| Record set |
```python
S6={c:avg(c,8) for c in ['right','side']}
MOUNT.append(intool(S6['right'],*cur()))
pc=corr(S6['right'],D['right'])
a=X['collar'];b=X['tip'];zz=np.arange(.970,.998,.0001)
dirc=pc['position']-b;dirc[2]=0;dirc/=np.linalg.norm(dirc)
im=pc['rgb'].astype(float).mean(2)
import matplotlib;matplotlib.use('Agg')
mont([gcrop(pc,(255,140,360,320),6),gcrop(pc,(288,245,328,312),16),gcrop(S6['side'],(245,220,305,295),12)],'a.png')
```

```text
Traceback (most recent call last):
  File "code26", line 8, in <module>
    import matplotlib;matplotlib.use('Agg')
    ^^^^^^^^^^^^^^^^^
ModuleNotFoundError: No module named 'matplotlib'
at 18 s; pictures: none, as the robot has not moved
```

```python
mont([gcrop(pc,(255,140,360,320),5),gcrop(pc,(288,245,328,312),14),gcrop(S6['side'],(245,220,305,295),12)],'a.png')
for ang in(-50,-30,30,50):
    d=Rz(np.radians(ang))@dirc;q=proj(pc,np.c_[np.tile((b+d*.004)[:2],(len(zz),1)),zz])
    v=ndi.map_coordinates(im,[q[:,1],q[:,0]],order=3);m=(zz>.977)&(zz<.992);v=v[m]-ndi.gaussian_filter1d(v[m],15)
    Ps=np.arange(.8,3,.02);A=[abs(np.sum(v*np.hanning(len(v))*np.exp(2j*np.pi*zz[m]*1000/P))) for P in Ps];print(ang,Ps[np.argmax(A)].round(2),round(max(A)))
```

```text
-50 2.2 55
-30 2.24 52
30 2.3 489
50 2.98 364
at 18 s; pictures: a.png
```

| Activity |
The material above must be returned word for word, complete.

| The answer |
```python
S6={c:avg(c,8) for c in ['right','side']}
MOUNT.append(intool(S6['right'],*cur()))
pc=corr(S6['right'],D['right'])
a=X['collar'];b=X['tip'];zz=np.arange(.970,.998,.0001)
dirc=pc['position']-b;dirc[2]=0;dirc/=np.linalg.norm(dirc)
im=pc['rgb'].astype(float).mean(2)
import matplotlib;matplotlib.use('Agg')
mont([gcrop(pc,(255,140,360,320),6),gcrop(pc,(288,245,328,312),16),gcrop(S6['side'],(245,220,305,295),12)],'a.png')
```

```text
Traceback (most recent call last):
  File "code26", line 8, in <module>
    import matplotlib;matplotlib.use('Agg')
    ^^^^^^^^^^^^^^^^^
ModuleNotFoundError: No module named 'matplotlib'
at 18 s; pictures: none, as the robot has not moved
```

```python
mont([gcrop(pc,(255,140,360,320),5),gcrop(pc,(288,245,328,312),14),gcrop(S6['side'],(245,220,305,295),12)],'a.png')
for ang in(-50,-30,30,50):
    d=Rz(np.radians(ang))@dirc;q=proj(pc,np.c_[np.tile((b+d*.004)[:2],(len(zz),1)),zz])
    v=ndi.map_coordinates(im,[q[:,1],q[:,0]],order=3);m=(zz>.977)&(zz<.992);v=v[m]-ndi.gaussian_filter1d(v[m],15)
    Ps=np.arange(.8,3,.02);A=[abs(np.sum(v*np.hanning(len(v))*np.exp(2j*np.pi*zz[m]*1000/P))) for P in Ps];print(ang,Ps[np.argmax(A)].round(2),round(max(A)))
```

```text
-50 2.2 55
-30 2.24 52
30 2.3 489
50 2.98 364
at 18 s; pictures: a.png
```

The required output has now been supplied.